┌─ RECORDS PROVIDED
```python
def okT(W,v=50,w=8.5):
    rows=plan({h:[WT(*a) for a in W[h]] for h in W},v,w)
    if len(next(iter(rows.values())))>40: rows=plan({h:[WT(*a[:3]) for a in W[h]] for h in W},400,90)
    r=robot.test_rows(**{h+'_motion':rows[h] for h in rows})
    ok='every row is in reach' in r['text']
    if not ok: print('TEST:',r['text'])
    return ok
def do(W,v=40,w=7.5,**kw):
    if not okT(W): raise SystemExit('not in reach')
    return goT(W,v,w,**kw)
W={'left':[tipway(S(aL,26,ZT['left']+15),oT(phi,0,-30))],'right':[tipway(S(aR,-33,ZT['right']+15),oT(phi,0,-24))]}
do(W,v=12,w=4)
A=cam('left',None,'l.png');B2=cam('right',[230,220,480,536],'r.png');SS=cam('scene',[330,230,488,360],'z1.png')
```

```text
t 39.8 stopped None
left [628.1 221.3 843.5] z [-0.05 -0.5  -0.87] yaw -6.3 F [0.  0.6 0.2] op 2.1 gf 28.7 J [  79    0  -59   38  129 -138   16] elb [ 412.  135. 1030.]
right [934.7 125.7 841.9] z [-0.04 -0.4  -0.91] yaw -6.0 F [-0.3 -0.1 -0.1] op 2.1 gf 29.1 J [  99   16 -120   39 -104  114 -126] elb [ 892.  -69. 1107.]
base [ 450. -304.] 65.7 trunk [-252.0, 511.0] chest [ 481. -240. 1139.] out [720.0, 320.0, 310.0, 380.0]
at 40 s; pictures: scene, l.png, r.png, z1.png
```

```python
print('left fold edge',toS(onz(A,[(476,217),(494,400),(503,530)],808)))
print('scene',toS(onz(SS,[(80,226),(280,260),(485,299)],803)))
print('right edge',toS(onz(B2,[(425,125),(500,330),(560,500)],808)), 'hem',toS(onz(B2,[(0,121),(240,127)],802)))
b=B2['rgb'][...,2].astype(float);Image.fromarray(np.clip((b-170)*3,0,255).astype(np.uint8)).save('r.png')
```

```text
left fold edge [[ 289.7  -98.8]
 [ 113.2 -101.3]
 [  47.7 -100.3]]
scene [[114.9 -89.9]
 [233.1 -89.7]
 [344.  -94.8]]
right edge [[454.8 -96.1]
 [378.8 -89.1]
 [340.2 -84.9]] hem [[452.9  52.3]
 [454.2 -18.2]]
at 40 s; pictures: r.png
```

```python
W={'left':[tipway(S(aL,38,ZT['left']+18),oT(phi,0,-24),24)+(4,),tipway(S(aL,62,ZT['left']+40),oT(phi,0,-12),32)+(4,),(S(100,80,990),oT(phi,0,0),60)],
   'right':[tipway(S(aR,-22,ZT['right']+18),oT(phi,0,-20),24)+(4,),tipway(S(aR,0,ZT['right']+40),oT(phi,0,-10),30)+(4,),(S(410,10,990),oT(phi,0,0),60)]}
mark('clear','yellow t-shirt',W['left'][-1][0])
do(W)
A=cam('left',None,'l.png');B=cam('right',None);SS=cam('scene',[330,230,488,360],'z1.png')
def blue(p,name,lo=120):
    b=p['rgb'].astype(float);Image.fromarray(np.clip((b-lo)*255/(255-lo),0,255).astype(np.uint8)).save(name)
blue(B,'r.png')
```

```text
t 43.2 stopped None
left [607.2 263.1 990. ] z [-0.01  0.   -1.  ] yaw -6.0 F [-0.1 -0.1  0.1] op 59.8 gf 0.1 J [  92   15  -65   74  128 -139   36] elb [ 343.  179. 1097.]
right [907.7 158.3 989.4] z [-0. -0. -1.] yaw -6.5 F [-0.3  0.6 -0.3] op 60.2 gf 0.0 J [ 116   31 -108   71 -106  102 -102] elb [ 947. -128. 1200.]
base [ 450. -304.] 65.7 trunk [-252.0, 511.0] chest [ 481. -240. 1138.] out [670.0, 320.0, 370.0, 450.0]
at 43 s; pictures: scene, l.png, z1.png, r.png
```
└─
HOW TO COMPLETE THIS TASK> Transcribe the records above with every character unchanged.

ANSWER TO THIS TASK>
```python
def okT(W,v=50,w=8.5):
    rows=plan({h:[WT(*a) for a in W[h]] for h in W},v,w)
    if len(next(iter(rows.values())))>40: rows=plan({h:[WT(*a[:3]) for a in W[h]] for h in W},400,90)
    r=robot.test_rows(**{h+'_motion':rows[h] for h in rows})
    ok='every row is in reach' in r['text']
    if not ok: print('TEST:',r['text'])
    return ok
def do(W,v=40,w=7.5,**kw):
    if not okT(W): raise SystemExit('not in reach')
    return goT(W,v,w,**kw)
W={'left':[tipway(S(aL,26,ZT['left']+15),oT(phi,0,-30))],'right':[tipway(S(aR,-33,ZT['right']+15),oT(phi,0,-24))]}
do(W,v=12,w=4)
A=cam('left',None,'l.png');B2=cam('right',[230,220,480,536],'r.png');SS=cam('scene',[330,230,488,360],'z1.png')
```

```text
t 39.8 stopped None
left [628.1 221.3 843.5] z [-0.05 -0.5  -0.87] yaw -6.3 F [0.  0.6 0.2] op 2.1 gf 28.7 J [  79    0  -59   38  129 -138   16] elb [ 412.  135. 1030.]
right [934.7 125.7 841.9] z [-0.04 -0.4  -0.91] yaw -6.0 F [-0.3 -0.1 -0.1] op 2.1 gf 29.1 J [  99   16 -120   39 -104  114 -126] elb [ 892.  -69. 1107.]
base [ 450. -304.] 65.7 trunk [-252.0, 511.0] chest [ 481. -240. 1139.] out [720.0, 320.0, 310.0, 380.0]
at 40 s; pictures: scene, l.png, r.png, z1.png
```

```python
print('left fold edge',toS(onz(A,[(476,217),(494,400),(503,530)],808)))
print('scene',toS(onz(SS,[(80,226),(280,260),(485,299)],803)))
print('right edge',toS(onz(B2,[(425,125),(500,330),(560,500)],808)), 'hem',toS(onz(B2,[(0,121),(240,127)],802)))
b=B2['rgb'][...,2].astype(float);Image.fromarray(np.clip((b-170)*3,0,255).astype(np.uint8)).save('r.png')
```

```text
left fold edge [[ 289.7  -98.8]
 [ 113.2 -101.3]
 [  47.7 -100.3]]
scene [[114.9 -89.9]
 [233.1 -89.7]
 [344.  -94.8]]
right edge [[454.8 -96.1]
 [378.8 -89.1]
 [340.2 -84.9]] hem [[452.9  52.3]
 [454.2 -18.2]]
at 40 s; pictures: r.png
```

```python
W={'left':[tipway(S(aL,38,ZT['left']+18),oT(phi,0,-24),24)+(4,),tipway(S(aL,62,ZT['left']+40),oT(phi,0,-12),32)+(4,),(S(100,80,990),oT(phi,0,0),60)],
   'right':[tipway(S(aR,-22,ZT['right']+18),oT(phi,0,-20),24)+(4,),tipway(S(aR,0,ZT['right']+40),oT(phi,0,-10),30)+(4,),(S(410,10,990),oT(phi,0,0),60)]}
mark('clear','yellow t-shirt',W['left'][-1][0])
do(W)
A=cam('left',None,'l.png');B=cam('right',None);SS=cam('scene',[330,230,488,360],'z1.png')
def blue(p,name,lo=120):
    b=p['rgb'].astype(float);Image.fromarray(np.clip((b-lo)*255/(255-lo),0,255).astype(np.uint8)).save(name)
blue(B,'r.png')
```

```text
t 43.2 stopped None
left [607.2 263.1 990. ] z [-0.01  0.   -1.  ] yaw -6.0 F [-0.1 -0.1  0.1] op 59.8 gf 0.1 J [  92   15  -65   74  128 -139   36] elb [ 343.  179. 1097.]
right [907.7 158.3 989.4] z [-0. -0. -1.] yaw -6.5 F [-0.3  0.6 -0.3] op 60.2 gf 0.0 J [ 116   31 -108   71 -106  102 -102] elb [ 947. -128. 1200.]
base [ 450. -304.] 65.7 trunk [-252.0, 511.0] chest [ 481. -240. 1138.] out [670.0, 320.0, 370.0, 450.0]
at 43 s; pictures: scene, l.png, z1.png, r.png
```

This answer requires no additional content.